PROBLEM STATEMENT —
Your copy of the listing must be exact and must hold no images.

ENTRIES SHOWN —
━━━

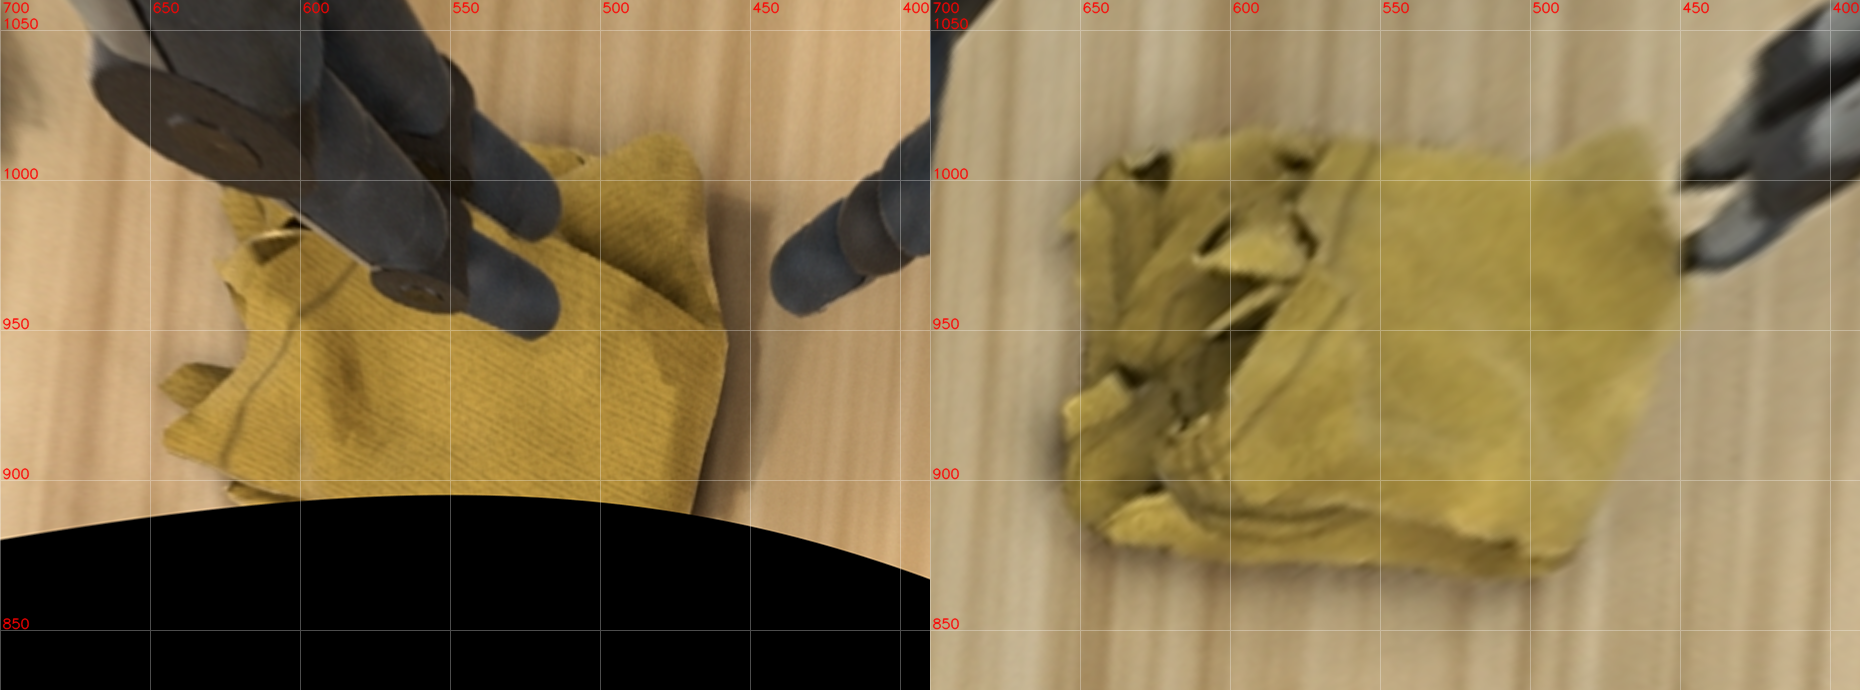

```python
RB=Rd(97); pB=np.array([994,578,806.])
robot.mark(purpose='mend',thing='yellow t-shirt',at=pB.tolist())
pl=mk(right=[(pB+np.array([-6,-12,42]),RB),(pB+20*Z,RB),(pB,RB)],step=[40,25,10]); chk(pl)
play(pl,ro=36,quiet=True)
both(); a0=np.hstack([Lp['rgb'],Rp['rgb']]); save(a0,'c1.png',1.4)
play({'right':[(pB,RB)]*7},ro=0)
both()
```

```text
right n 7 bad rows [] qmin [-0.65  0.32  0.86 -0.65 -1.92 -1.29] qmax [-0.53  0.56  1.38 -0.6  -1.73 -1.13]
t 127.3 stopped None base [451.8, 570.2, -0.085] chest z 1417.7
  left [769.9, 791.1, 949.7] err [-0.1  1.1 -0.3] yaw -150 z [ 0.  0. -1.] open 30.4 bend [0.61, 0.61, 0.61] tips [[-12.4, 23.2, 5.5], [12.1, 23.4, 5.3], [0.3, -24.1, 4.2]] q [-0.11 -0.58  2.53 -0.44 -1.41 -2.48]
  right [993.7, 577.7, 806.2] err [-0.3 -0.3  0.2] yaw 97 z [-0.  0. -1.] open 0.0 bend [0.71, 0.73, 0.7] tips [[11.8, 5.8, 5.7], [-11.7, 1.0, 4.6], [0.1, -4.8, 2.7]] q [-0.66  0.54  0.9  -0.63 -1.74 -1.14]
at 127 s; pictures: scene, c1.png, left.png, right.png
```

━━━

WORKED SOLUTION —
```python
RB=Rd(97); pB=np.array([994,578,806.])
robot.mark(purpose='mend',thing='yellow t-shirt',at=pB.tolist())
pl=mk(right=[(pB+np.array([-6,-12,42]),RB),(pB+20*Z,RB),(pB,RB)],step=[40,25,10]); chk(pl)
play(pl,ro=36,quiet=True)
both(); a0=np.hstack([Lp['rgb'],Rp['rgb']]); save(a0,'c1.png',1.4)
play({'right':[(pB,RB)]*7},ro=0)
both()
```

```text
right n 7 bad rows [] qmin [-0.65  0.32  0.86 -0.65 -1.92 -1.29] qmax [-0.53  0.56  1.38 -0.6  -1.73 -1.13]
t 127.3 stopped None base [451.8, 570.2, -0.085] chest z 1417.7
  left [769.9, 791.1, 949.7] err [-0.1  1.1 -0.3] yaw -150 z [ 0.  0. -1.] open 30.4 bend [0.61, 0.61, 0.61] tips [[-12.4, 23.2, 5.5], [12.1, 23.4, 5.3], [0.3, -24.1, 4.2]] q [-0.11 -0.58  2.53 -0.44 -1.41 -2.48]
  right [993.7, 577.7, 806.2] err [-0.3 -0.3  0.2] yaw 97 z [-0.  0. -1.] open 0.0 bend [0.71, 0.73, 0.7] tips [[11.8, 5.8, 5.7], [-11.7, 1.0, 4.6], [0.1, -4.8, 2.7]] q [-0.66  0.54  0.9  -0.63 -1.74 -1.14]
at 127 s; pictures: scene, c1.png, left.png, right.png
```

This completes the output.